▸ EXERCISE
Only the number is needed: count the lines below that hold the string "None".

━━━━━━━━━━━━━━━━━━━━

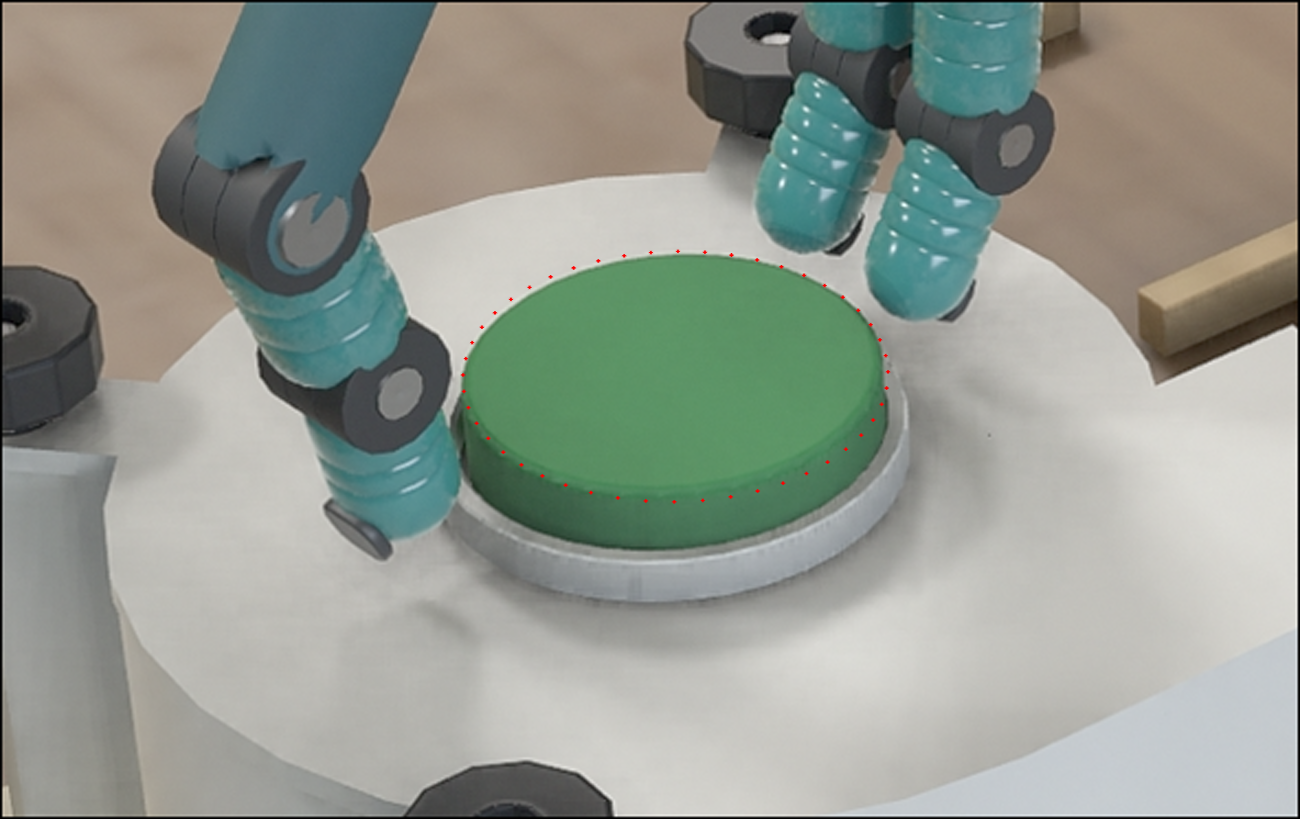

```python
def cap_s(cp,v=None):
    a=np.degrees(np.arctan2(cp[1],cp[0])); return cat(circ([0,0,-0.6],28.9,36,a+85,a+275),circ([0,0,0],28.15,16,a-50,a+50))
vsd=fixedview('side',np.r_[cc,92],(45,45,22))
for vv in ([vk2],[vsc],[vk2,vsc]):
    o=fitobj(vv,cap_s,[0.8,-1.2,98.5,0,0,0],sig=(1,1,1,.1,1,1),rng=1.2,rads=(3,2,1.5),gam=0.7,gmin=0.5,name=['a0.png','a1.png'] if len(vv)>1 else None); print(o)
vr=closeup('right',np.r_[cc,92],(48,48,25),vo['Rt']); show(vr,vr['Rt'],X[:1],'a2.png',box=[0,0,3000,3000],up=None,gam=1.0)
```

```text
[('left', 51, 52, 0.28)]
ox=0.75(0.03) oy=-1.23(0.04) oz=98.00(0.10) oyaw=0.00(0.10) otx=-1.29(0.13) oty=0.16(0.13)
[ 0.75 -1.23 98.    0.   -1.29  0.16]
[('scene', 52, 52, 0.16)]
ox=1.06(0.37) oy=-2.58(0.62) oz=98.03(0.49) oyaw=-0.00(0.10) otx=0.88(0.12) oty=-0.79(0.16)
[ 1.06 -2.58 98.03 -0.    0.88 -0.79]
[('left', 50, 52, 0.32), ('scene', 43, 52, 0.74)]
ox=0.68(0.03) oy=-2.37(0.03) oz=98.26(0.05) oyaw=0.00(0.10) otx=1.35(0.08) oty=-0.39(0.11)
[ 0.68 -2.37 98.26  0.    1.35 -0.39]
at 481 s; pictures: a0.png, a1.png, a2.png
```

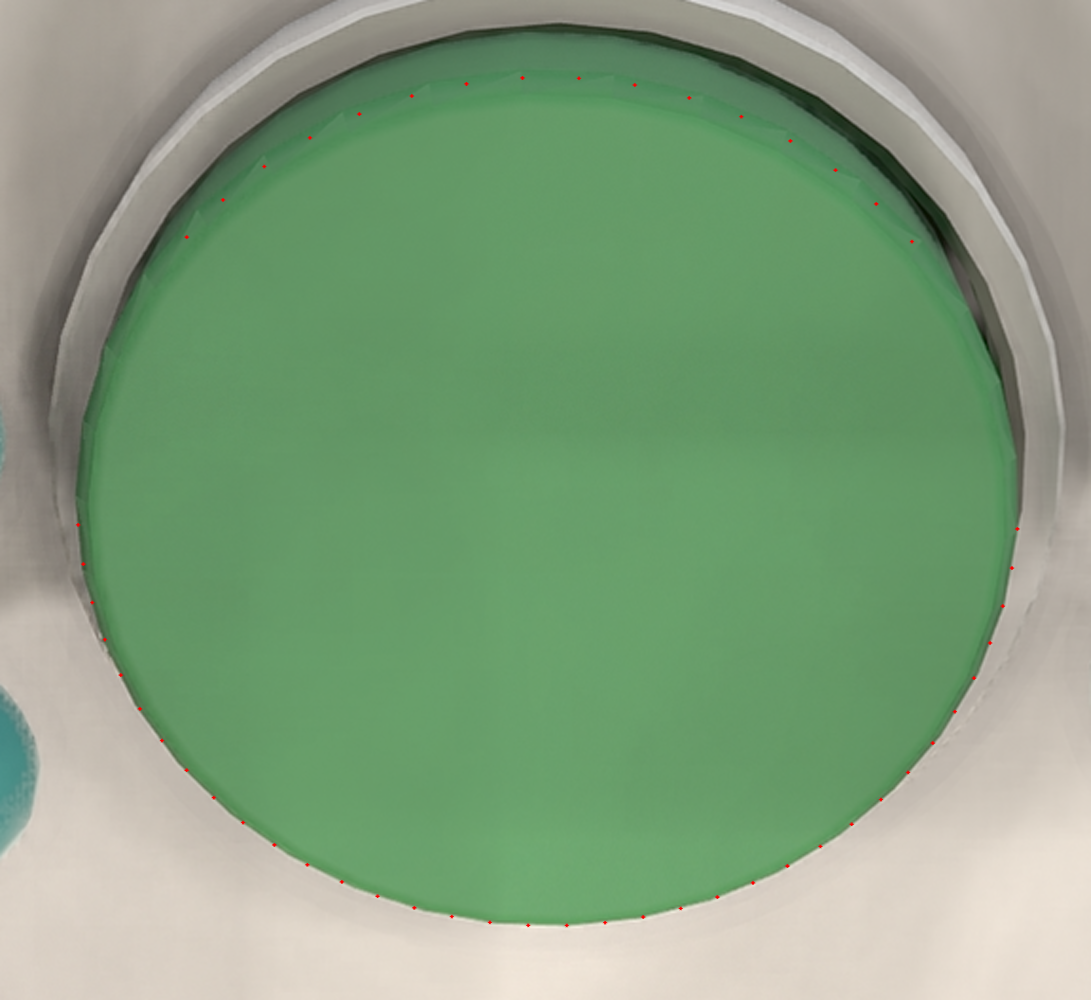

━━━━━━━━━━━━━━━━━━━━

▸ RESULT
3